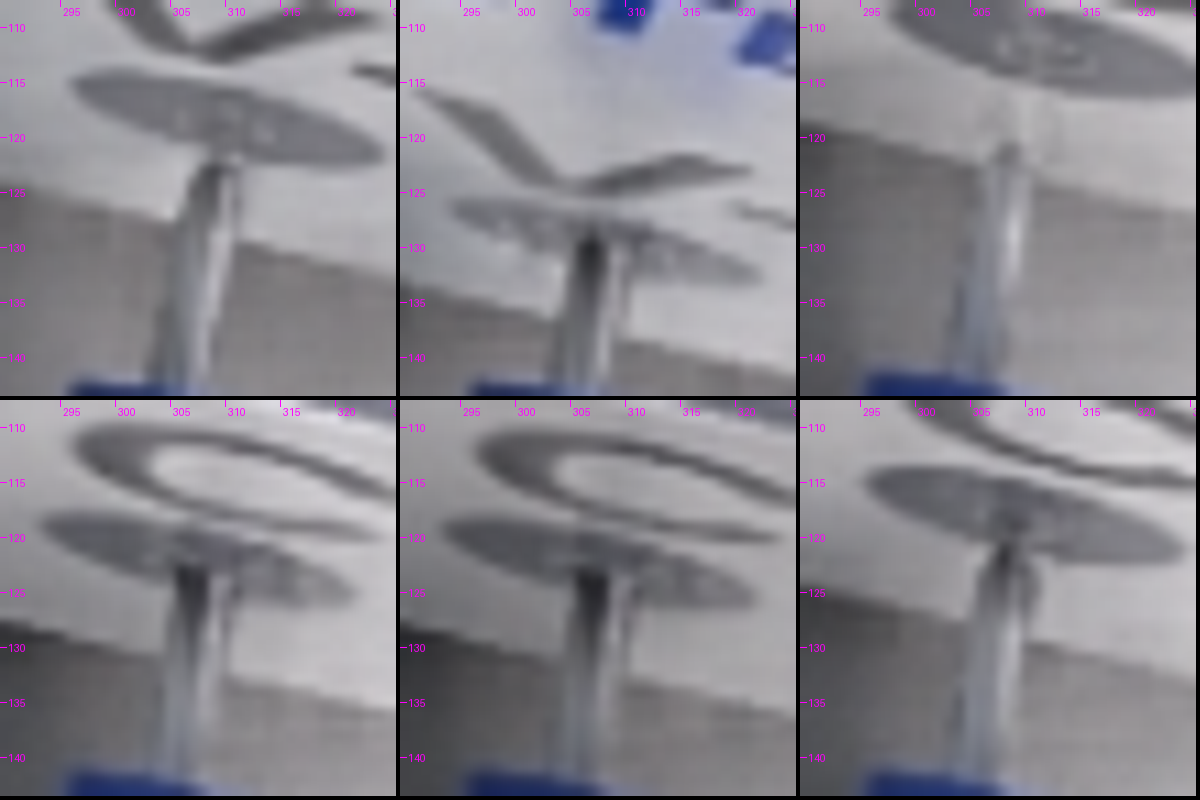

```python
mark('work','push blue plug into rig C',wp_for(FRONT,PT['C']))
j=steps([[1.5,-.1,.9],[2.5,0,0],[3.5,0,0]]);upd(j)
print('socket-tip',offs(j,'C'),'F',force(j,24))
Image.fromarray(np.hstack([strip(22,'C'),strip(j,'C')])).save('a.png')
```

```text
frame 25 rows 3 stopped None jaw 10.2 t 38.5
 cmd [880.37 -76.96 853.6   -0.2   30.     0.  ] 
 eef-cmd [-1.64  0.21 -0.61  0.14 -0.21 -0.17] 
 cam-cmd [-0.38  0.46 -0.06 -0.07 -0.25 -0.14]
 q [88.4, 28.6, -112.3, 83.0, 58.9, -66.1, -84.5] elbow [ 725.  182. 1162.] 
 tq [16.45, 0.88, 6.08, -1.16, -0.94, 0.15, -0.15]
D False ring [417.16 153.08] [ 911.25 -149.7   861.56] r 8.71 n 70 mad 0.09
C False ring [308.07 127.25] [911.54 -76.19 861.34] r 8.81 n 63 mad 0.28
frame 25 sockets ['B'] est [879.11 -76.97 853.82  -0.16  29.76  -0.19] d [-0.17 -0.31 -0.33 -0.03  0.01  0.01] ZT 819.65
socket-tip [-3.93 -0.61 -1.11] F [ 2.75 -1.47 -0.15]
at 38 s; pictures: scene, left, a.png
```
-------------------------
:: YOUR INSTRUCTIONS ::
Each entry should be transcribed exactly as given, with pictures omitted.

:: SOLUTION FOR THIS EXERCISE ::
```python
mark('work','push blue plug into rig C',wp_for(FRONT,PT['C']))
j=steps([[1.5,-.1,.9],[2.5,0,0],[3.5,0,0]]);upd(j)
print('socket-tip',offs(j,'C'),'F',force(j,24))
Image.fromarray(np.hstack([strip(22,'C'),strip(j,'C')])).save('a.png')
```

```text
frame 25 rows 3 stopped None jaw 10.2 t 38.5
 cmd [880.37 -76.96 853.6   -0.2   30.     0.  ] 
 eef-cmd [-1.64  0.21 -0.61  0.14 -0.21 -0.17] 
 cam-cmd [-0.38  0.46 -0.06 -0.07 -0.25 -0.14]
 q [88.4, 28.6, -112.3, 83.0, 58.9, -66.1, -84.5] elbow [ 725.  182. 1162.] 
 tq [16.45, 0.88, 6.08, -1.16, -0.94, 0.15, -0.15]
D False ring [417.16 153.08] [ 911.25 -149.7   861.56] r 8.71 n 70 mad 0.09
C False ring [308.07 127.25] [911.54 -76.19 861.34] r 8.81 n 63 mad 0.28
frame 25 sockets ['B'] est [879.11 -76.97 853.82  -0.16  29.76  -0.19] d [-0.17 -0.31 -0.33 -0.03  0.01  0.01] ZT 819.65
socket-tip [-3.93 -0.61 -1.11] F [ 2.75 -1.47 -0.15]
at 38 s; pictures: scene, left, a.png
```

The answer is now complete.